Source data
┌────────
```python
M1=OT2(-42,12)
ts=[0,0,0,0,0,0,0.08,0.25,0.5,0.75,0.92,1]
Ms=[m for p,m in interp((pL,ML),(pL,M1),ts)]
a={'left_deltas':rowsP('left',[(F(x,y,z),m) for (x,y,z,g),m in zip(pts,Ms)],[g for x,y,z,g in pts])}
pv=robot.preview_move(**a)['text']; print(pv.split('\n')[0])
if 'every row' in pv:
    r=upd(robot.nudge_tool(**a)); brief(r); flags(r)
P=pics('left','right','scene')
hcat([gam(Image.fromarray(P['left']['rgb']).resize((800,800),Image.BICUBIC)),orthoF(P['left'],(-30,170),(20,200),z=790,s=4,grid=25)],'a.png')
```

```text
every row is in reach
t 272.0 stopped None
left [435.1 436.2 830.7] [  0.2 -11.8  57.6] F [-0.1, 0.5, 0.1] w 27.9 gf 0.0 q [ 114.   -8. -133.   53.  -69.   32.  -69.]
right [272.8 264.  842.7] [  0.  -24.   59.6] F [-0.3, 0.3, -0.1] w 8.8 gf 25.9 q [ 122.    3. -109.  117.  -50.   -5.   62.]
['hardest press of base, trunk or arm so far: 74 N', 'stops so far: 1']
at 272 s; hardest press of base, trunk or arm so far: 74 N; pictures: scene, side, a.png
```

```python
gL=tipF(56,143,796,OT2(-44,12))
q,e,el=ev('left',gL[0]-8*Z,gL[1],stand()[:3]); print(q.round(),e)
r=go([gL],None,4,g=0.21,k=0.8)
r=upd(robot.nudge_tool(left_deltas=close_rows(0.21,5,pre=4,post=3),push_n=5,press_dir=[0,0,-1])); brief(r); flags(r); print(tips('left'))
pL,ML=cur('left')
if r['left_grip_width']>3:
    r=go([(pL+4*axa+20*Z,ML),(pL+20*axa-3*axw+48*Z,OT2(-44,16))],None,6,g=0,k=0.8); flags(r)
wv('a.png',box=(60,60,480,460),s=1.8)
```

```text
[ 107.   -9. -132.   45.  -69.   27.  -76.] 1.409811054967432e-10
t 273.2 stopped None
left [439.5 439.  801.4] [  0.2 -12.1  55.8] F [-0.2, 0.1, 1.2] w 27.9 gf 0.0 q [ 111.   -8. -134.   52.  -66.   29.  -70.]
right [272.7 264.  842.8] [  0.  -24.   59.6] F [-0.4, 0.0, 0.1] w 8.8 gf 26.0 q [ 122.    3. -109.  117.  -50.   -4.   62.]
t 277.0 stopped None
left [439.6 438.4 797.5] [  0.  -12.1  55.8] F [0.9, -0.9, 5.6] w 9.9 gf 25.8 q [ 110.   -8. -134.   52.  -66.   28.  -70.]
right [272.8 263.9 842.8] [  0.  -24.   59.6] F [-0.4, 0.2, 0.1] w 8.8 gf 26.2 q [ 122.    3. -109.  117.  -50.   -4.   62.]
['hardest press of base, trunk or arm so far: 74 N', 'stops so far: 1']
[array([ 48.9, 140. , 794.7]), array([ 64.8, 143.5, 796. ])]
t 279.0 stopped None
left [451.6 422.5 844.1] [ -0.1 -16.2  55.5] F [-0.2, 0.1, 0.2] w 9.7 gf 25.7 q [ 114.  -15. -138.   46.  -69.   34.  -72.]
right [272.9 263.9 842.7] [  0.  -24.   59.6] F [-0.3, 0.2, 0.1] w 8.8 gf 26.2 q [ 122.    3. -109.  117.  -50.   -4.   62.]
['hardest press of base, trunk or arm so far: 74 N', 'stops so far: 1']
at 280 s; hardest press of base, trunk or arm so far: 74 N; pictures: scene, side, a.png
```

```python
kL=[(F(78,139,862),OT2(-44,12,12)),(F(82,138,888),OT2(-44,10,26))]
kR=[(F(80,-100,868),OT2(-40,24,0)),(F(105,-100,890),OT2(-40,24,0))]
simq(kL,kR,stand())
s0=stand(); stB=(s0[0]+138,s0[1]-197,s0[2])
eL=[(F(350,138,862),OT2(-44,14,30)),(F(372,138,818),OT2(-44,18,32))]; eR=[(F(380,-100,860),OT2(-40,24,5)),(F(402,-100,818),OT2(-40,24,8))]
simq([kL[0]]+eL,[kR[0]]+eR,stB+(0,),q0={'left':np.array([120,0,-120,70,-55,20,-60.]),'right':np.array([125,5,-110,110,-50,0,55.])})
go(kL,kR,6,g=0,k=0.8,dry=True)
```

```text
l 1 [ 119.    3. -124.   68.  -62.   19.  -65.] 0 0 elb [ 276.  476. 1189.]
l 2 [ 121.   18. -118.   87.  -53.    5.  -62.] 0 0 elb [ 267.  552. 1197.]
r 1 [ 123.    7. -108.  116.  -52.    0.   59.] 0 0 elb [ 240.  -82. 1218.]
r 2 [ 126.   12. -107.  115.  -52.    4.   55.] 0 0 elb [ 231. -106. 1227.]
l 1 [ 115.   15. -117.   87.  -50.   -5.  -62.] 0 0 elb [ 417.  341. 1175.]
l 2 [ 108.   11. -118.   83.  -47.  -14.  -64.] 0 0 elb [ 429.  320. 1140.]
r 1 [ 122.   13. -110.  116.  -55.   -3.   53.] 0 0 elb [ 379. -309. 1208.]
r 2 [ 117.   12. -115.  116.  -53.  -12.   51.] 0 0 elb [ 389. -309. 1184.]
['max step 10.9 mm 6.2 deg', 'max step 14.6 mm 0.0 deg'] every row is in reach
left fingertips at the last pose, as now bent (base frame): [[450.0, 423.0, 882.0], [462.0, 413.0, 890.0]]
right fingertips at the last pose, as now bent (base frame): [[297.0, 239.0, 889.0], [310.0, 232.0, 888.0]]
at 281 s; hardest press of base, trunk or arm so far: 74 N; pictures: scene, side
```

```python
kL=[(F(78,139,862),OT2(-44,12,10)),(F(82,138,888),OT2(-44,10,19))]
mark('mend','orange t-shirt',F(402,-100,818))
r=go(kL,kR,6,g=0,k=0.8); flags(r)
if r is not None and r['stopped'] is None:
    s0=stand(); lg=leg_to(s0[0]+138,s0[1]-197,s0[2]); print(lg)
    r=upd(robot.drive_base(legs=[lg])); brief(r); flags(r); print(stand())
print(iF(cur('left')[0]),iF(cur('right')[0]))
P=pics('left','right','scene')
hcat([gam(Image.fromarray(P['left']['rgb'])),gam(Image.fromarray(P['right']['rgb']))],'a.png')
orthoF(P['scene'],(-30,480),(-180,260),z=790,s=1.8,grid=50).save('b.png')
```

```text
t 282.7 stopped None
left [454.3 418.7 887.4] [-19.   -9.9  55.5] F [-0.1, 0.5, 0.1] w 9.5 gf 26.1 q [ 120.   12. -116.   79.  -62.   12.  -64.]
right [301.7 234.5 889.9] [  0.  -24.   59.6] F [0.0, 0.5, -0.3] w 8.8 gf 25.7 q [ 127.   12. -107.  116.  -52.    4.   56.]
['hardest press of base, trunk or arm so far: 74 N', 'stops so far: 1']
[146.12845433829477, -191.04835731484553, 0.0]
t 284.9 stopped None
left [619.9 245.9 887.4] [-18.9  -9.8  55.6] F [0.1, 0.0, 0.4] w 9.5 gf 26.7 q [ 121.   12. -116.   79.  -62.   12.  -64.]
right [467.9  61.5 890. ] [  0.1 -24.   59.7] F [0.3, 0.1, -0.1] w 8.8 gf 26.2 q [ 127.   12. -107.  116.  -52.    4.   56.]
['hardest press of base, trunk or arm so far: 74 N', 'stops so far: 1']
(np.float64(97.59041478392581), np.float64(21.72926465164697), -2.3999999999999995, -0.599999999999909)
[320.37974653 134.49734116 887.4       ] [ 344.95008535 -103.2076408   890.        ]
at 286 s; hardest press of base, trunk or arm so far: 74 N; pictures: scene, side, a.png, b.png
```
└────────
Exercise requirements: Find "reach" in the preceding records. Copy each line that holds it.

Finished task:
every row is in reach
['max step 10.9 mm 6.2 deg', 'max step 14.6 mm 0.0 deg'] every row is in reach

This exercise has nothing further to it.